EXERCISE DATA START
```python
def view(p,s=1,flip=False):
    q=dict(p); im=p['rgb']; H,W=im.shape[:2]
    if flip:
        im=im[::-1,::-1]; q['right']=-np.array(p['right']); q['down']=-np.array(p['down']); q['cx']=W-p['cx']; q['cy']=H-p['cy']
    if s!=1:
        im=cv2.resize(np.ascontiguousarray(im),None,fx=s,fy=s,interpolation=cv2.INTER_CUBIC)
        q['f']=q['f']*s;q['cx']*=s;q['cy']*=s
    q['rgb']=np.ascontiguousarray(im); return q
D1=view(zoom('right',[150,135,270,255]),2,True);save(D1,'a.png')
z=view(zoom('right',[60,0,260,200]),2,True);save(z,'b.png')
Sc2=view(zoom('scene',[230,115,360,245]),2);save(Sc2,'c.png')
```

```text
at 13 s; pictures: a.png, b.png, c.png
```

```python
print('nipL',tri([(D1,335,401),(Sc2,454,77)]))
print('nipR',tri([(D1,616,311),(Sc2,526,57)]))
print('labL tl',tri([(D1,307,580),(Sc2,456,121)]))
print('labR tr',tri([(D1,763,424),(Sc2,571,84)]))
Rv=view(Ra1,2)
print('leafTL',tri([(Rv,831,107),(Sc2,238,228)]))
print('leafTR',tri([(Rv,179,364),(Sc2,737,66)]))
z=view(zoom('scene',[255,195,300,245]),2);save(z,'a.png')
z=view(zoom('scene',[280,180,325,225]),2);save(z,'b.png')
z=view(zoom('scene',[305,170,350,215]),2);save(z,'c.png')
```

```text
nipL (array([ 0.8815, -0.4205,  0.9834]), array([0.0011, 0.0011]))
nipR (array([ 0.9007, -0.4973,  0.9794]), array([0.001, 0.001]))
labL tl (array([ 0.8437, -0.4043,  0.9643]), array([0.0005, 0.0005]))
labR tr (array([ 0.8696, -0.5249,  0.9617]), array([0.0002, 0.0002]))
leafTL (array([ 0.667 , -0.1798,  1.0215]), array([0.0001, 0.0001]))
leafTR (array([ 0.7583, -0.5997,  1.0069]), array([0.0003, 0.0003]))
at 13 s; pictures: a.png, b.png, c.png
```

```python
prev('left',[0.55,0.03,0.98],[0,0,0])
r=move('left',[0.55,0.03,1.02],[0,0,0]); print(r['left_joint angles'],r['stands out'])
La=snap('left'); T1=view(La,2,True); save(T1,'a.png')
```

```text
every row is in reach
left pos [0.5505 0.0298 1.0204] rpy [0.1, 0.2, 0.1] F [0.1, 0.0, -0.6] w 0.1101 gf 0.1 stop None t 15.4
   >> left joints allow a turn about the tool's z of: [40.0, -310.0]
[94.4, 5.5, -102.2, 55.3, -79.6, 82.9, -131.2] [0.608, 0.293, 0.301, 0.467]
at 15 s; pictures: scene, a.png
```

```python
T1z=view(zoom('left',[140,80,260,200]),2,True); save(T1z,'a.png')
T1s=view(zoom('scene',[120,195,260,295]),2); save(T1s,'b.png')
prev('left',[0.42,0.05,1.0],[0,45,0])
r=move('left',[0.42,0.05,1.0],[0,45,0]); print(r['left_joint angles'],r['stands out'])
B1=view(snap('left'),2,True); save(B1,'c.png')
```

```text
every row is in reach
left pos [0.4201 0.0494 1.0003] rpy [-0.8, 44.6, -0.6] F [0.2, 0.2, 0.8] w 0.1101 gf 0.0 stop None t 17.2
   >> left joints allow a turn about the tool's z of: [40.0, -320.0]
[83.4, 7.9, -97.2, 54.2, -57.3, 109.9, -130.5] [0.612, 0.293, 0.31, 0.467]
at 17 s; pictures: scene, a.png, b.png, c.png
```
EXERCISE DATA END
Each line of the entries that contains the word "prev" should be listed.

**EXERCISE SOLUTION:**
prev('left',[0.55,0.03,0.98],[0,0,0])
prev('left',[0.42,0.05,1.0],[0,45,0])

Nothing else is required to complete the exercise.